Pancreatic fluid collections (PFCs) are associated with high healthcare utilization and multiple interventions. However, clinicians still lack reliable baseline risk-stratification tools, leading to reactive decision-making rather than proactive risk-adapted care[1]. We therefore developed a machine-learning algorithm to predict step-up therapy requirements at index EUS and compared its performance with established clinical predictors.

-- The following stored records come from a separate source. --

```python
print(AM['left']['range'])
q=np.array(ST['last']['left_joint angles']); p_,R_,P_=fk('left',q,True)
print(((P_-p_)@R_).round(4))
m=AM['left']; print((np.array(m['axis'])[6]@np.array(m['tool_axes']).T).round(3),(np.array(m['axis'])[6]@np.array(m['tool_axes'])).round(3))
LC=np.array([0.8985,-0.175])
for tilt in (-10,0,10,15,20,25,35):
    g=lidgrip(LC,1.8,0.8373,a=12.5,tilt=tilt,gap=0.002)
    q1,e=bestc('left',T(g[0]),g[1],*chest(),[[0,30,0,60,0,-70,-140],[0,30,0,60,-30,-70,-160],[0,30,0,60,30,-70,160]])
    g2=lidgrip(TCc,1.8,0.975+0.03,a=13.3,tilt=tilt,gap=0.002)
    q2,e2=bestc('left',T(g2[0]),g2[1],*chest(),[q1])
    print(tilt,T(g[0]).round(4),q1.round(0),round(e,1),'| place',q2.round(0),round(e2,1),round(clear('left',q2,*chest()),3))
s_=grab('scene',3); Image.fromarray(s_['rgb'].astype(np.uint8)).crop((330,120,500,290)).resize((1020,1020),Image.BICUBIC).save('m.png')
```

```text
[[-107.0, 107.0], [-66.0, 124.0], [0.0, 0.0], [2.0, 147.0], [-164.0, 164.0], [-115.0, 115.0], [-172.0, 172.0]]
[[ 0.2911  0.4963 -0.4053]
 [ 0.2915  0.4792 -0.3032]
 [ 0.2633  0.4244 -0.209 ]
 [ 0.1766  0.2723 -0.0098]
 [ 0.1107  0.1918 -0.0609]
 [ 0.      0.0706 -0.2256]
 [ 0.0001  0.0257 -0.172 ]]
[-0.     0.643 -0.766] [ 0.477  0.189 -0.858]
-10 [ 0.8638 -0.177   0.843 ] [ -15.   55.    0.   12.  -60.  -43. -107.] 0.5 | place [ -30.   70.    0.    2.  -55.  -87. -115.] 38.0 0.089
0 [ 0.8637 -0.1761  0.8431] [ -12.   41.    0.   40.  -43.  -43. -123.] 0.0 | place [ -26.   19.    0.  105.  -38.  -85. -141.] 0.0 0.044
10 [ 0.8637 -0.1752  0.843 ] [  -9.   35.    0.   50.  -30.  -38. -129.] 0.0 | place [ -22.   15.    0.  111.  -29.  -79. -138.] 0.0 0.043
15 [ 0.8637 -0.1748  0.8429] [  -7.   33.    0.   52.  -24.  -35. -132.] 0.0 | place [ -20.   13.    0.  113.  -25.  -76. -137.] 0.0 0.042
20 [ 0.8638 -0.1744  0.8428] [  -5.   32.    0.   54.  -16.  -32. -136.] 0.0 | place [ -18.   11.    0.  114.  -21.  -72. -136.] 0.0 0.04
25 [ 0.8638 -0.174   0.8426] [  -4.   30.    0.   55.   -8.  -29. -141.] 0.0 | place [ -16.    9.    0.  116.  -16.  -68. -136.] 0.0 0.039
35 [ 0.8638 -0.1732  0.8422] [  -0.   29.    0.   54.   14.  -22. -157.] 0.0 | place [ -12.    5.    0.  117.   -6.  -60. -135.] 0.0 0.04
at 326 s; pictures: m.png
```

Data on EUS-guided drainage of consecutive PFCs performed between 2016 and 2024 across three endoscopy units at Charité Berlin, irrespective of etiology, were retrospectively collected. The primary outcome was need for step-up therapy, defined as endoscopic necrosectomy, percutaneous drainage, or laparoscopic/open surgery performed after the index procedure to achieve clinical success. An extreme gradient boosting (XGBoost) machine learning algorithm was developed and compared with the established QNI score (Quadrant, Necrosis, Infection) to predict need for step-up therapy[2,3]. The cohort was randomly split into training (70%) and validation (30%) sets. Performance was assessed using 10-fold cross-validation, with discrimination quantified by area under the receiver operating characteristic curve. Of 163 evaluated patient-level features, 20 were selected for the final decision-support model based on Gini coefficients, clinical relevance, and practical considerations to preserve predictive performance while minimizing overfitting.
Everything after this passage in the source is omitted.